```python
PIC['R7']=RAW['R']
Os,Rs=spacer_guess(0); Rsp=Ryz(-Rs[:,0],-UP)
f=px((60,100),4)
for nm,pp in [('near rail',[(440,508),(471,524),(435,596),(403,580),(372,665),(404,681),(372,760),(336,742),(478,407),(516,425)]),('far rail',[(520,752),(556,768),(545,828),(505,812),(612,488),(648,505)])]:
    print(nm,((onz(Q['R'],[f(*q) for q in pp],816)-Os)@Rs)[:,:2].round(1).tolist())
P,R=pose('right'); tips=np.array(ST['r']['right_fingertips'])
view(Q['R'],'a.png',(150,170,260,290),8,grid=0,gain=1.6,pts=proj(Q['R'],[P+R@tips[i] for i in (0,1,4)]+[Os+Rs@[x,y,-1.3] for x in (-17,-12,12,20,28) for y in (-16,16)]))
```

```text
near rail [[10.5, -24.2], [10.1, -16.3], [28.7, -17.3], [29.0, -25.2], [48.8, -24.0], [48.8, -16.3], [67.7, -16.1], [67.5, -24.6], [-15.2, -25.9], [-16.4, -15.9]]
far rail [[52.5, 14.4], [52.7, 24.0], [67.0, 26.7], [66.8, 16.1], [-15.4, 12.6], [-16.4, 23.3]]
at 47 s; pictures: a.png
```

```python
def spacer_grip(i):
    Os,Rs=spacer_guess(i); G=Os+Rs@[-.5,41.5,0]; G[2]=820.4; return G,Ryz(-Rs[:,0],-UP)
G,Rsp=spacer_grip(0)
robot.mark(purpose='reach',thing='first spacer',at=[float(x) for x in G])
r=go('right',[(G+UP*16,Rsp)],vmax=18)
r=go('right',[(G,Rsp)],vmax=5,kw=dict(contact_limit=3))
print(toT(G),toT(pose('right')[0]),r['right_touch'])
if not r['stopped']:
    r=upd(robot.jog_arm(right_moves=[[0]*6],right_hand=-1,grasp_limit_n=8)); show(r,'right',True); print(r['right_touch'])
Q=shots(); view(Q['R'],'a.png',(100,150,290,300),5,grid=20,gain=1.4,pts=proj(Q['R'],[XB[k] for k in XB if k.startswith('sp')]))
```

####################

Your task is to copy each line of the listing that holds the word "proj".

view(Q['R'],'a.png',(150,170,260,290),8,grid=0,gain=1.6,pts=proj(Q['R'],[P+R@tips[i] for i in (0,1,4)]+[Os+Rs@[x,y,-1.3] for x in (-17,-12,12,20,28) for y in (-16,16)]))
Q=shots(); view(Q['R'],'a.png',(100,150,290,300),5,grid=20,gain=1.4,pts=proj(Q['R'],[XB[k] for k in XB if k.startswith('sp')]))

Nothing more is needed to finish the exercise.